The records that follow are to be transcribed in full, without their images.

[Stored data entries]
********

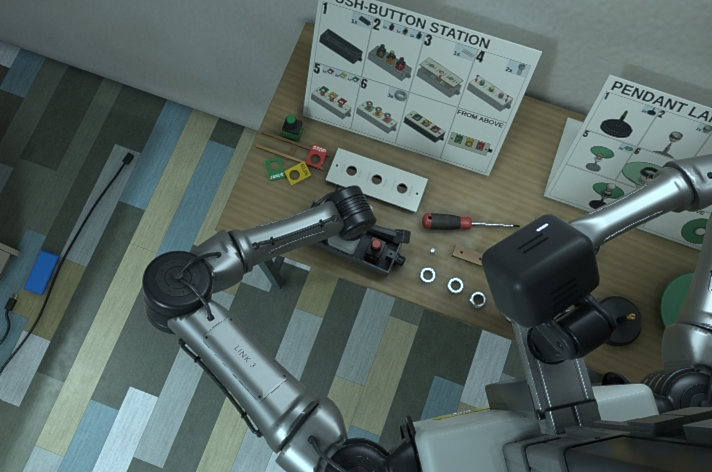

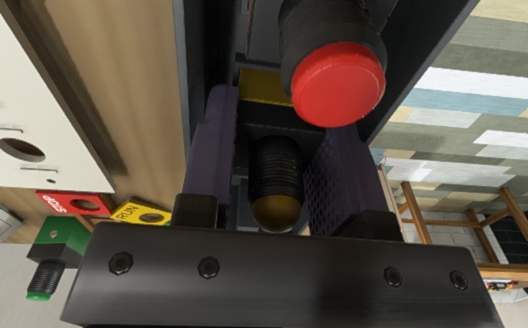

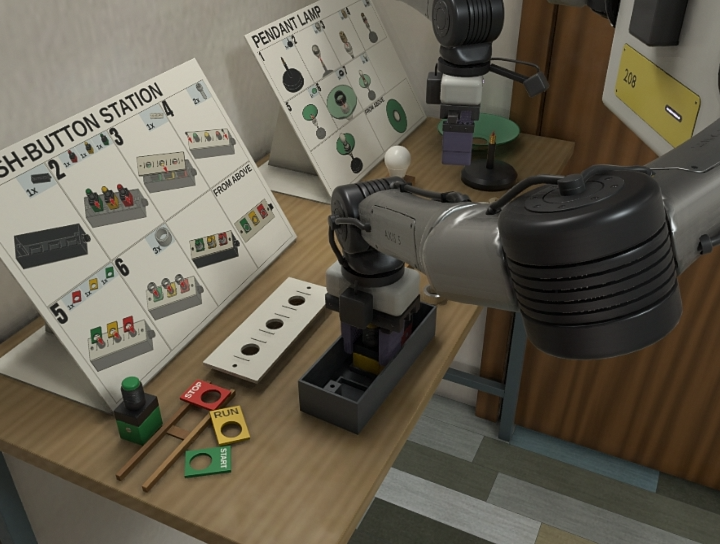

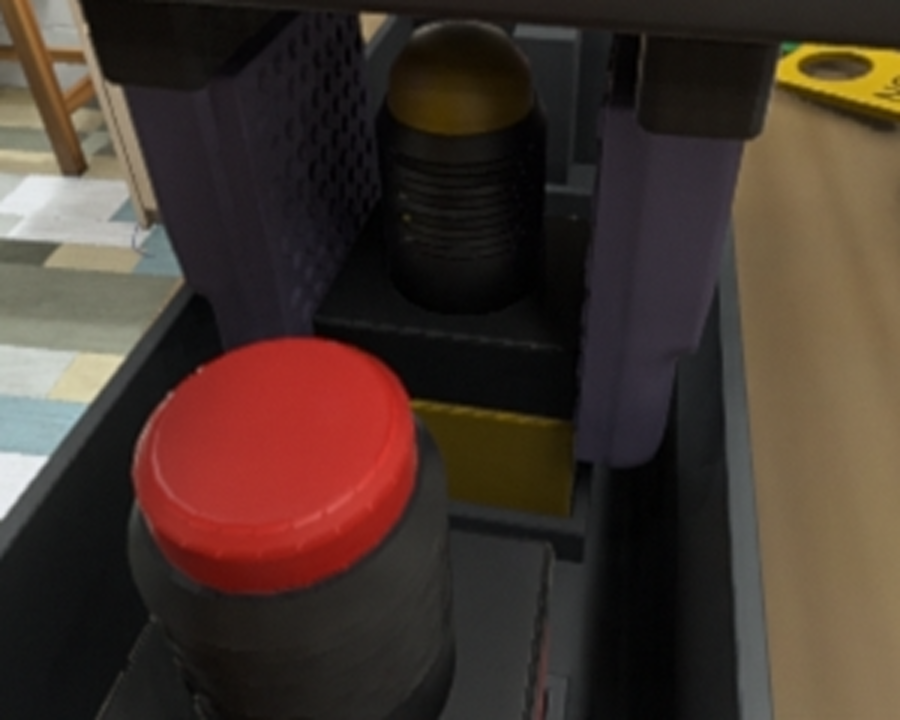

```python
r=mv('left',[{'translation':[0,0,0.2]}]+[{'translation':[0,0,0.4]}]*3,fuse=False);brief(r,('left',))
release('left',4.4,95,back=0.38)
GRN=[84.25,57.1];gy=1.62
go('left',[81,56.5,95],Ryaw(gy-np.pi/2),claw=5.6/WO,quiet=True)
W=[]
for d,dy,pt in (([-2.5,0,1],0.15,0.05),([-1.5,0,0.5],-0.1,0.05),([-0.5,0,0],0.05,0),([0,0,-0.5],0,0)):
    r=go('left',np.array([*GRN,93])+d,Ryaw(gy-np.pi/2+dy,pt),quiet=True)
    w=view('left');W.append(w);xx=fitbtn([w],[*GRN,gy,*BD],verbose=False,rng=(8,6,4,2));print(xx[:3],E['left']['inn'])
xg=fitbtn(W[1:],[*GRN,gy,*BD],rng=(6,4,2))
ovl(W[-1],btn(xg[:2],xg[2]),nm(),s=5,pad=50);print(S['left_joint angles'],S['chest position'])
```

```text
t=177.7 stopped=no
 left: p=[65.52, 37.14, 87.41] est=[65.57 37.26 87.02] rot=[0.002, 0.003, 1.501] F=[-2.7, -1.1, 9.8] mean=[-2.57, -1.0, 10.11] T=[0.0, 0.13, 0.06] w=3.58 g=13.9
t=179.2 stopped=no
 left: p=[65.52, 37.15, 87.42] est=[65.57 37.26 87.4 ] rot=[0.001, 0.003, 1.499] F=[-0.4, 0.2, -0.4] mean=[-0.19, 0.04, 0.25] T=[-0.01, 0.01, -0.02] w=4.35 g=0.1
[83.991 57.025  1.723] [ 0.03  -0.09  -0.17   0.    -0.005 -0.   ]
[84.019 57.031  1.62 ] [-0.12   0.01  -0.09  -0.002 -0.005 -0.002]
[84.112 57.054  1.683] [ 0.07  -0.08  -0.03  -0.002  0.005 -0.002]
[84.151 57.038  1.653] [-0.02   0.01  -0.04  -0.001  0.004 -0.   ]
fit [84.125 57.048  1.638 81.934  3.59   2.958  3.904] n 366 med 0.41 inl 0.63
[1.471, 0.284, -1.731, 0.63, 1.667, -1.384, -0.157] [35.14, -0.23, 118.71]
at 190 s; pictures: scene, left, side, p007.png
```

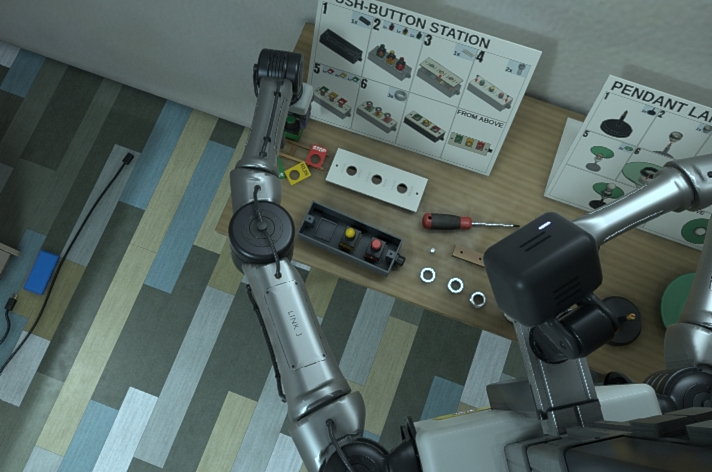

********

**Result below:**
```python
r=mv('left',[{'translation':[0,0,0.2]}]+[{'translation':[0,0,0.4]}]*3,fuse=False);brief(r,('left',))
release('left',4.4,95,back=0.38)
GRN=[84.25,57.1];gy=1.62
go('left',[81,56.5,95],Ryaw(gy-np.pi/2),claw=5.6/WO,quiet=True)
W=[]
for d,dy,pt in (([-2.5,0,1],0.15,0.05),([-1.5,0,0.5],-0.1,0.05),([-0.5,0,0],0.05,0),([0,0,-0.5],0,0)):
    r=go('left',np.array([*GRN,93])+d,Ryaw(gy-np.pi/2+dy,pt),quiet=True)
    w=view('left');W.append(w);xx=fitbtn([w],[*GRN,gy,*BD],verbose=False,rng=(8,6,4,2));print(xx[:3],E['left']['inn'])
xg=fitbtn(W[1:],[*GRN,gy,*BD],rng=(6,4,2))
ovl(W[-1],btn(xg[:2],xg[2]),nm(),s=5,pad=50);print(S['left_joint angles'],S['chest position'])
```

```text
t=177.7 stopped=no
 left: p=[65.52, 37.14, 87.41] est=[65.57 37.26 87.02] rot=[0.002, 0.003, 1.501] F=[-2.7, -1.1, 9.8] mean=[-2.57, -1.0, 10.11] T=[0.0, 0.13, 0.06] w=3.58 g=13.9
t=179.2 stopped=no
 left: p=[65.52, 37.15, 87.42] est=[65.57 37.26 87.4 ] rot=[0.001, 0.003, 1.499] F=[-0.4, 0.2, -0.4] mean=[-0.19, 0.04, 0.25] T=[-0.01, 0.01, -0.02] w=4.35 g=0.1
[83.991 57.025  1.723] [ 0.03  -0.09  -0.17   0.    -0.005 -0.   ]
[84.019 57.031  1.62 ] [-0.12   0.01  -0.09  -0.002 -0.005 -0.002]
[84.112 57.054  1.683] [ 0.07  -0.08  -0.03  -0.002  0.005 -0.002]
[84.151 57.038  1.653] [-0.02   0.01  -0.04  -0.001  0.004 -0.   ]
fit [84.125 57.048  1.638 81.934  3.59   2.958  3.904] n 366 med 0.41 inl 0.63
[1.471, 0.284, -1.731, 0.63, 1.667, -1.384, -0.157] [35.14, -0.23, 118.71]
at 190 s; pictures: scene, left, side, p007.png
```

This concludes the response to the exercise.